Na esfera de conteúdo, a surpresa foi um vazamento feito por fontes de dentro da produção de Lightyear, próximo lançamento da Pixar, revelando que Hawthorne, principal personagem feminina do longa, teria um relacionamento significativo com outra mulher. E não apenas isso, como também que um beijo entre as duas havia sido retirada do corte final e, após o escândalo da lei Don’t Say Gay, a cena foi restaurada. O que já é um enorme ponto de virada para a representatividade queer nas animações – em geral –, esse poderá ser o primeiro beijo gay da história de um filme da Pixar. De um jeito ou de outro, os riscos que inúmeros funcionários do estúdio tomaram ao enfrentar seus superiores da Disney parece, ao fim, ter gerado efeitos significativos para a comunidade.
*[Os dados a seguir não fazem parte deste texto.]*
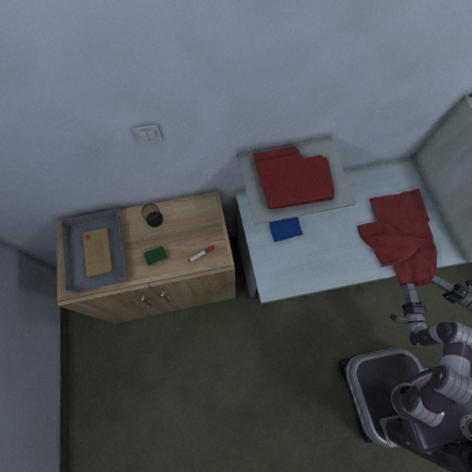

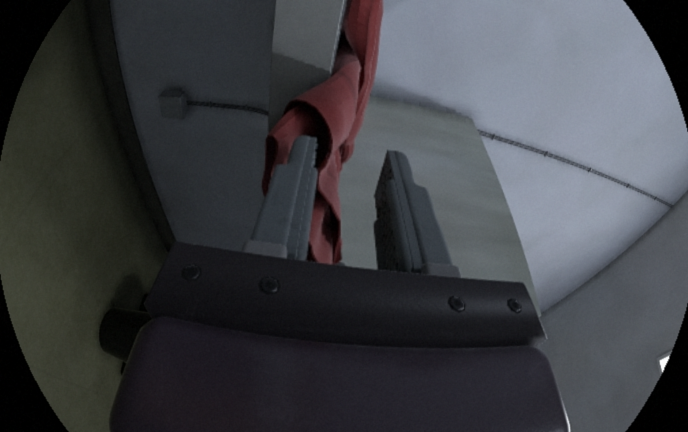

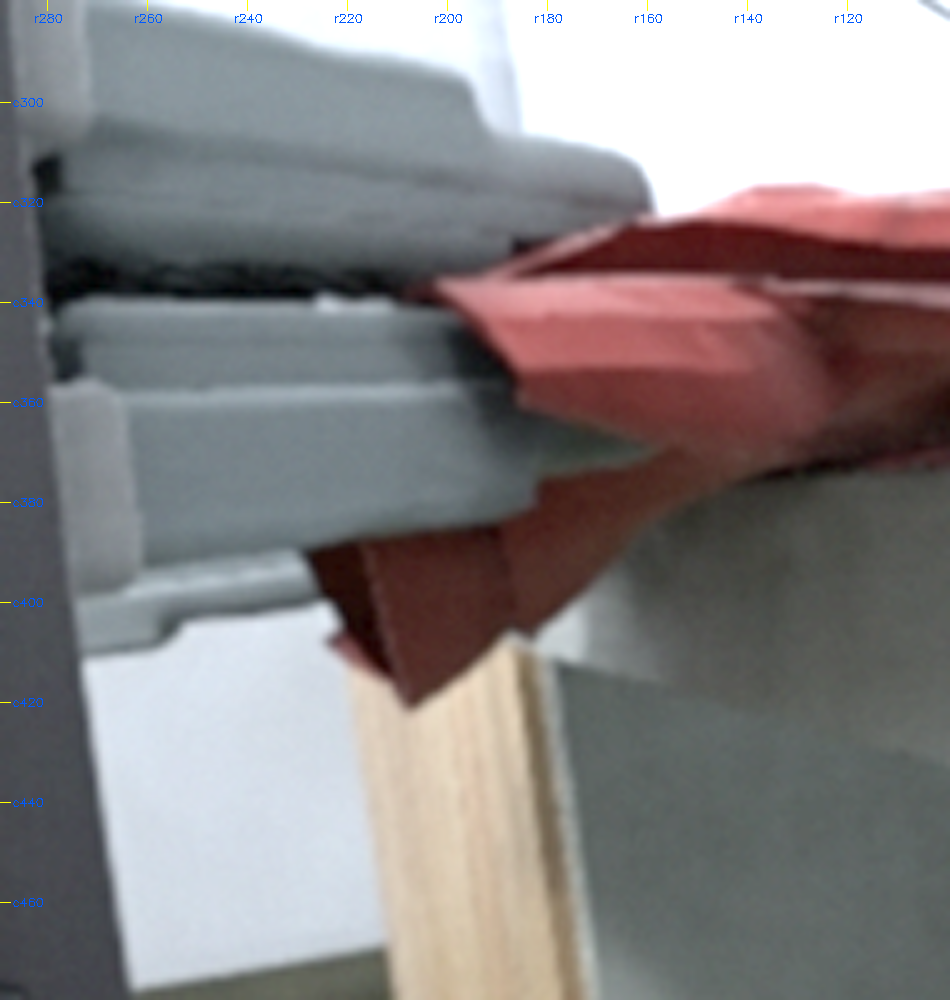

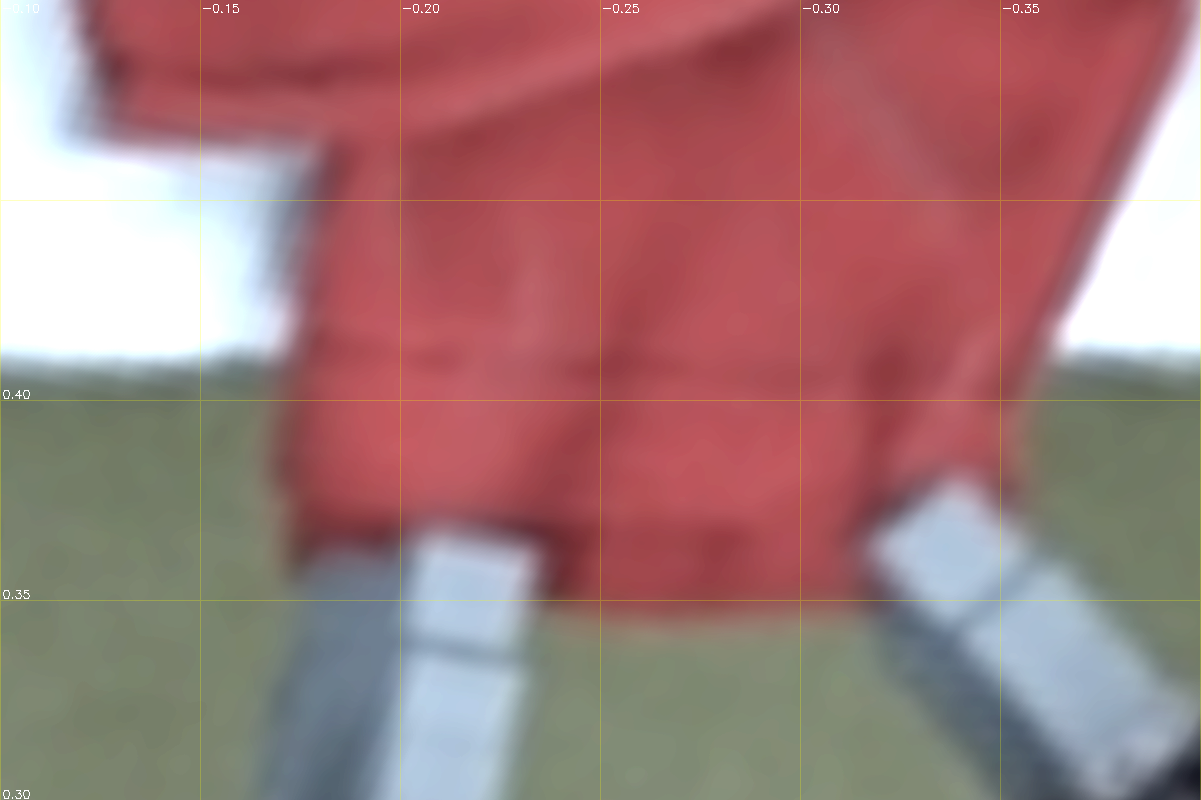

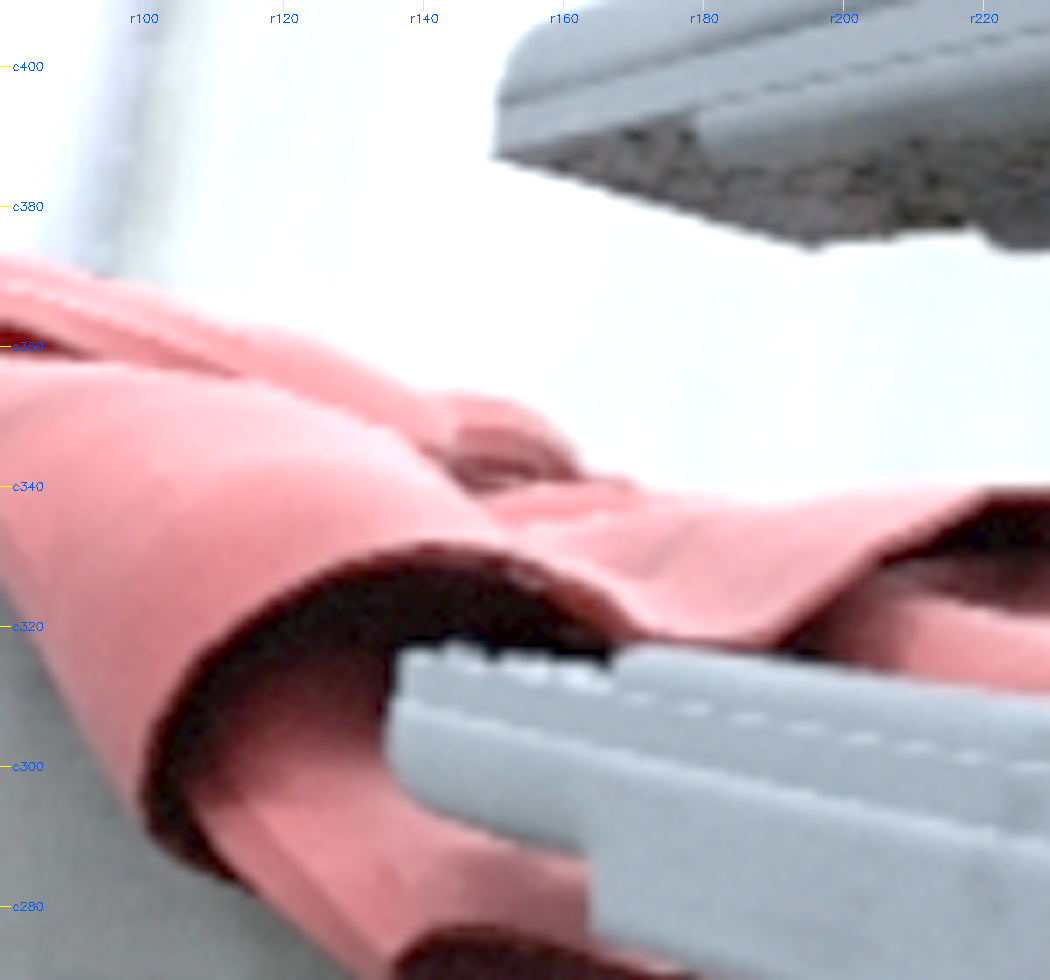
Mas, é claro, o outro lado não ficaria calado. Primeiro, a lei Don’t Say Gay foi efetivamente aprovada, com vias de entrar em vigor em 1 de julho deste ano. Indo além, no que parece um ataque direto do governo da Flórida contra a Disney, após declarar oposição a seu projeto, o senado do estado aprovou em abril uma lei que dissolve o status de distrito especial dos parques temáticos da Walt Disney World – aquele que lhes dava completa autonomia em seus territórios. Em contrapartida, se o rompimento desse regime, vigente desde 1967, poderia significar um enfraquecimento político da companhia na região, o tiro saiu pela culatra agora que os condados de Orange e Osceola herdarão uma dívida de mais de um 1 bilhão de dólares.
Quem diria que, de uma hora para outra, a Disney iria de companhia reacionária a forte aliada da comunidade queer. Porém, há um aspecto questionável em como os eventos se sucederam. Será que a Walt Disney Company realmente mudaria seu ponto de vista dessa forma tão brusca sem nenhum benefício pessoal por trás? A Disney, como o colossal conglomerado de mídia que é, sempre colocará o capital em primeiro lugar. Na realidade, seu apoio às demandas LGBTQIA+ não é tão diferente de sua omissão anterior. No fim, tudo não passa de uma ação intensiva de publicidade e rebranding para limpar a reputação da marca, desatrelá-la do imagético homofóbico engendrado durante a polêmica Don’t Say Gay e recuperar o público progressista que havia sido perdido. E, acredite, tem dado certo.
Pesquisando hoje por “Disney” e “Don’t Say Gay” no Google, dominam o topo da aba notícias que proclamam que a empresa está “em guerra contra o governo da Flórida” e que a colocam como sua principal opositora. Sim, é isso mesmo. O rato conseguiu apagar quase que totalmente seu envolvimento com a lei homofóbica, invertendo a narrativa a seu favor. O poder político e econômico da Disney é tamanho que ela provou deter o controle até mesmo sobre a nossa história. Entretanto, é preciso sempre lembrar: todas as atitudes da Disney visam somente o lucro, e se isso significa continuar administrando o interesse de países conservadores e legislações LGBTfóbicas, a troco de financiar nossas mortes e pisar em cima de nossos corpos putrefatos, assim será. Ao construirmos nossa luta, não podemos esquecer quem é o verdadeiro inimigo.